Friday, August 1, 2008

The Olympic Peninsula

So it begins.

We are in nature.

It is raining.

Nature is wet. Wet and cold.

We are wet and cold.

But I'm getting ahead of myself. The day started clear and sunny, a fine day to head into nature. We checked out of the hotel, and while we waited for our car to come out, the doorman told us all that Boston was really flat. It had no mountains. He had an uncle who lived in Boston and never left the city. This doorman didn't understand why someone would never want to leave the city and go hike on a mountain.

I wanted to tell him to stick his mountain up his butt. Instead I smiled and said, "I don't think of Boston as flat, and how about those Red Sox? They really plastered the Mariners last week, huh?"

Thankfully, the car arrived before it got ugly.

We drove up to Edmonds and took the Kingston ferry across to the Olympic peninsula. Those guys on the ferry are amazing. We were out on the water before Elizabeth and I were organized enough to leave the car.


It was cold and breezy up on deck, but they had some sheltered benches that were perfectly comfortable and out of the wind. Before we knew it we were on the Olympic Peninsula.

We start heading across the northern section where it's still sunny and temperate. We stop in Sequim, WA and head to Purple Haze Lavender Farm. Yes, a lavender farm where they grow pretty purple flowers to make soap that smells like your grandmother.

Elizabeth loved it.



She could've stayed there taking pictures for hours. /////

--I am now typing this in the bathroom of the Bed and Breakfast where we're staying. Every night Elizabeth has bitched that my typing this keeps her awake. It's a battle. There's no desk in this place (I would be nuts if there was no wifi) and I started out typing this on the bed, but apparently this was too much vibration, then I moved to the floor, but the sound of it was too much, so now I'm sitting on the toilet typing.

I love my wife.

Back to the story-- I have lots of pictures of this lavender farm because really the only thing to do there is take pictures. It's smelly. They sell lavender soap, lavender salad dressing, and lavender ice cream. We had a choice of lavender peppermint, lavender lemon, or lavender white chocolate ice cream. We went for the lavender white chocolate ice cream.

It tasted like vanilla with pieces of white chocolate in it.

I tried the lavender salad dressing. It tasted like Italian.

The shop has lavender drying all over the ceiling, and on the way back we're probably going to stop again and pick some of our own to take home.


I did drink the kool-aid a bit and got edible lavender (seeds? buds?) for cooking. There was another mix there with basil, oregano, fennel, and thyme, but I figure I can add those things myself later. I'm not sure lavender will taste like anything unless you steam whatever food you're cooking with it (since it's so aromatic). The place said it went well with citrus flavors. I'll experiment with it.

And onward to Forks, WA, which is currently famous because some author set her young-adult vampire novels there. These novels are currently being turned into a movie called Twilight, and this year's San Diego Comic Con was overwhelmed with teenage girls desperate to find out about it and its hunky, male, vampire stars. That's just wrong. Teenage girls don't go to Comic Con, it's for overweight geeks and other social misfits. But I digress.

Forks is pretty much a hole in the wall (actually some buildings in the middle of a forest), but that's were our rustic B&B is.

This is the view out our window:

We're told we'll see elk down there among the trees, but nothing so far.

As soon as we got on this side of the peninsula, the rain really started. When they say rain forest, that's not just about what kind of trees are there. It's pouring. It's raining in the picture above-- see how wet the banister is?

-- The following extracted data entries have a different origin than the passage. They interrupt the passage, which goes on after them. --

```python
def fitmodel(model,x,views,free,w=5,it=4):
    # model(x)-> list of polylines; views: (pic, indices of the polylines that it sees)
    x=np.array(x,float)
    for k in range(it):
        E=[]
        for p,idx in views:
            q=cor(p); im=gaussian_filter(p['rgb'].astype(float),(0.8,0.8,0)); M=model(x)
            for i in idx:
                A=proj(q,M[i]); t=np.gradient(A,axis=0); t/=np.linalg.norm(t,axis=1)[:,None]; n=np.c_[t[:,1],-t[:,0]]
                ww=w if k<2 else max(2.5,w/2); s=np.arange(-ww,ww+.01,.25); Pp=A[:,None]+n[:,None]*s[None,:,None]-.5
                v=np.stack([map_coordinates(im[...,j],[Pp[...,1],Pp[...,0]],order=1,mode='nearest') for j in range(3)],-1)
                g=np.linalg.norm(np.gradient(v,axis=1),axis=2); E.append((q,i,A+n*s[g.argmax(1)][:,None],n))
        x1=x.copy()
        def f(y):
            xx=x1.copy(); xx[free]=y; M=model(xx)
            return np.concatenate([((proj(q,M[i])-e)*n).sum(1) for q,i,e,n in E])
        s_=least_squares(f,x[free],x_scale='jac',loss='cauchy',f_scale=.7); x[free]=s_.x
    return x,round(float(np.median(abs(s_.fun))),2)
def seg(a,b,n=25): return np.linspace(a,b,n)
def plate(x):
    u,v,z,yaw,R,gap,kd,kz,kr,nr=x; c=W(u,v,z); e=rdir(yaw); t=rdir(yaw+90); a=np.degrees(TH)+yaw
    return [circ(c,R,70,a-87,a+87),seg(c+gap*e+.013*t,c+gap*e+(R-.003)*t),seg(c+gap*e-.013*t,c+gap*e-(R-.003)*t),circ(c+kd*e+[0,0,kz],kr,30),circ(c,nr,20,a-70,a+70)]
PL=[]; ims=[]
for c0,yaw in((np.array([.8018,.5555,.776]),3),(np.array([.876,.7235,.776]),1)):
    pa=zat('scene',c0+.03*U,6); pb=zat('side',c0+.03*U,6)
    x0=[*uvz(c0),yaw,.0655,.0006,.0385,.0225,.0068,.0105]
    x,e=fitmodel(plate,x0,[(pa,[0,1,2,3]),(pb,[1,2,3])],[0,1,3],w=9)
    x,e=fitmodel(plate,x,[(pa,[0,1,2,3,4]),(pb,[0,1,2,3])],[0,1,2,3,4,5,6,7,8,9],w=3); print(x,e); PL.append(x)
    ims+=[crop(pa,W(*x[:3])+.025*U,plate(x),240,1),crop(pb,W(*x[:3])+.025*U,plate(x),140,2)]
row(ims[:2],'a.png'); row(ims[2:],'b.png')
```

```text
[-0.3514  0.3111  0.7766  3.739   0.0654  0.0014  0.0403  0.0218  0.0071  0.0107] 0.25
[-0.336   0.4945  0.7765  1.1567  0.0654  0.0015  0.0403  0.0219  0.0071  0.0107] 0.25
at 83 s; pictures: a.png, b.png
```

There's really nothing to do here unless you want to get wet. People apparently hike in the rain. I've done this, but usually when you start hiking it's not raining, and then it starts to rain so in order to get back to civilization you have to hike in the rain. I'm told that people start hiking in the rain around here, because if you don't, there are only about two days of the year that you'd go hiking.

We went to La Push, WA for dinner. This is a Native American community, and the restaurant is run by the tribe, apparently. Good fish, but the salad bar was a nightmare. The restaurant was called River's End, because, you guessed it, it's where the river meets the sea.

The beaches there are full of nasty wood, that comes down from Alaska. The sea just sweeps this stuff in.



It's a desolate place. If I ever meet a kid from La Push, I will congratulate him for being able to get out of there.

There's no nightlife to speak of around here. We came back to the B&B where there are amazing homemade desserts. The price of the desserts is sitting and listening to the innkeeper go on and on about her kids, how college athletes make the best workers (HA!), the trials of running a B&B, maverick ranchers she has known, zoning problems, reforestation, strange guests she's had in the past, and horrible diseases I might have. Again, Elizabeth loved it.

I just wanted to go back to the room and type this up. Elizabeth should have stayed out there, at least then I wouldn't have to sit in the bathroom while I type.

Tomorrow: more nature, and finally arriving at Alex and Beth's.